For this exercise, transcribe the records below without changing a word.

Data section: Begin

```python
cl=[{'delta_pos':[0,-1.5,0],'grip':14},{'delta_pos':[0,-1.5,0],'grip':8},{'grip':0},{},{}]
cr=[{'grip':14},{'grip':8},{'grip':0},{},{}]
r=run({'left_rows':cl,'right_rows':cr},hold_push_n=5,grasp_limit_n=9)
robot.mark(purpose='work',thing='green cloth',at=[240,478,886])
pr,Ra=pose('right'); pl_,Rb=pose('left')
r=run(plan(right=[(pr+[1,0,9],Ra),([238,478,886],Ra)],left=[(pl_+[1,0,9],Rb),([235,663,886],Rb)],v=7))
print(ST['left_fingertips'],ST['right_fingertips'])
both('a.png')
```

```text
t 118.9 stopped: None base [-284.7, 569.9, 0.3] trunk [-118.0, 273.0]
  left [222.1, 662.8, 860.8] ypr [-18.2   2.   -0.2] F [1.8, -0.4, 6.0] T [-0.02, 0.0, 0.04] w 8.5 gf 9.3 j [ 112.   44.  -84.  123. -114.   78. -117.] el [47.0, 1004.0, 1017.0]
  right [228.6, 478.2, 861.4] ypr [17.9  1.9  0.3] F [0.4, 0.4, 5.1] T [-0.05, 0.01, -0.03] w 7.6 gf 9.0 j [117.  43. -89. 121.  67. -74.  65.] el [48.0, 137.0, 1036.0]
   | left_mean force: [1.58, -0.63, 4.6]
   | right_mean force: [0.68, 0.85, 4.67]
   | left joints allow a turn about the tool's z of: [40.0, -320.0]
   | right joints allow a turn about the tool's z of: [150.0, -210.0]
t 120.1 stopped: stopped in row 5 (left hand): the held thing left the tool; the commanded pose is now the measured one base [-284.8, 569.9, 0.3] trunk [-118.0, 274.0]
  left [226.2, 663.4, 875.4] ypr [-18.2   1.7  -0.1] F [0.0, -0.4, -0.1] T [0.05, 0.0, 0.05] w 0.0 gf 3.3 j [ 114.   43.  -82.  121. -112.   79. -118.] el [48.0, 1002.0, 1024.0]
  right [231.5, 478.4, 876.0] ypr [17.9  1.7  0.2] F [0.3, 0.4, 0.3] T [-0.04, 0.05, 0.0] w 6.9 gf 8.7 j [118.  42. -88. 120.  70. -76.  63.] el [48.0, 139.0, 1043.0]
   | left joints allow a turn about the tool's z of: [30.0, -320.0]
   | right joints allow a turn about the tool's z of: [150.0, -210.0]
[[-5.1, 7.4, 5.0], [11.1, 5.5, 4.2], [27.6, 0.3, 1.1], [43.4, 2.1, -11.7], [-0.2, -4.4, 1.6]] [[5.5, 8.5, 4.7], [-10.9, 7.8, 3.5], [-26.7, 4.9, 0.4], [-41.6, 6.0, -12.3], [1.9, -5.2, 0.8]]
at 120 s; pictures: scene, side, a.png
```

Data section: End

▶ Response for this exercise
```python
cl=[{'delta_pos':[0,-1.5,0],'grip':14},{'delta_pos':[0,-1.5,0],'grip':8},{'grip':0},{},{}]
cr=[{'grip':14},{'grip':8},{'grip':0},{},{}]
r=run({'left_rows':cl,'right_rows':cr},hold_push_n=5,grasp_limit_n=9)
robot.mark(purpose='work',thing='green cloth',at=[240,478,886])
pr,Ra=pose('right'); pl_,Rb=pose('left')
r=run(plan(right=[(pr+[1,0,9],Ra),([238,478,886],Ra)],left=[(pl_+[1,0,9],Rb),([235,663,886],Rb)],v=7))
print(ST['left_fingertips'],ST['right_fingertips'])
both('a.png')
```

```text
t 118.9 stopped: None base [-284.7, 569.9, 0.3] trunk [-118.0, 273.0]
  left [222.1, 662.8, 860.8] ypr [-18.2   2.   -0.2] F [1.8, -0.4, 6.0] T [-0.02, 0.0, 0.04] w 8.5 gf 9.3 j [ 112.   44.  -84.  123. -114.   78. -117.] el [47.0, 1004.0, 1017.0]
  right [228.6, 478.2, 861.4] ypr [17.9  1.9  0.3] F [0.4, 0.4, 5.1] T [-0.05, 0.01, -0.03] w 7.6 gf 9.0 j [117.  43. -89. 121.  67. -74.  65.] el [48.0, 137.0, 1036.0]
   | left_mean force: [1.58, -0.63, 4.6]
   | right_mean force: [0.68, 0.85, 4.67]
   | left joints allow a turn about the tool's z of: [40.0, -320.0]
   | right joints allow a turn about the tool's z of: [150.0, -210.0]
t 120.1 stopped: stopped in row 5 (left hand): the held thing left the tool; the commanded pose is now the measured one base [-284.8, 569.9, 0.3] trunk [-118.0, 274.0]
  left [226.2, 663.4, 875.4] ypr [-18.2   1.7  -0.1] F [0.0, -0.4, -0.1] T [0.05, 0.0, 0.05] w 0.0 gf 3.3 j [ 114.   43.  -82.  121. -112.   79. -118.] el [48.0, 1002.0, 1024.0]
  right [231.5, 478.4, 876.0] ypr [17.9  1.7  0.2] F [0.3, 0.4, 0.3] T [-0.04, 0.05, 0.0] w 6.9 gf 8.7 j [118.  42. -88. 120.  70. -76.  63.] el [48.0, 139.0, 1043.0]
   | left joints allow a turn about the tool's z of: [30.0, -320.0]
   | right joints allow a turn about the tool's z of: [150.0, -210.0]
[[-5.1, 7.4, 5.0], [11.1, 5.5, 4.2], [27.6, 0.3, 1.1], [43.4, 2.1, -11.7], [-0.2, -4.4, 1.6]] [[5.5, 8.5, 4.7], [-10.9, 7.8, 3.5], [-26.7, 4.9, 0.4], [-41.6, 6.0, -12.3], [1.9, -5.2, 0.8]]
at 120 s; pictures: scene, side, a.png
```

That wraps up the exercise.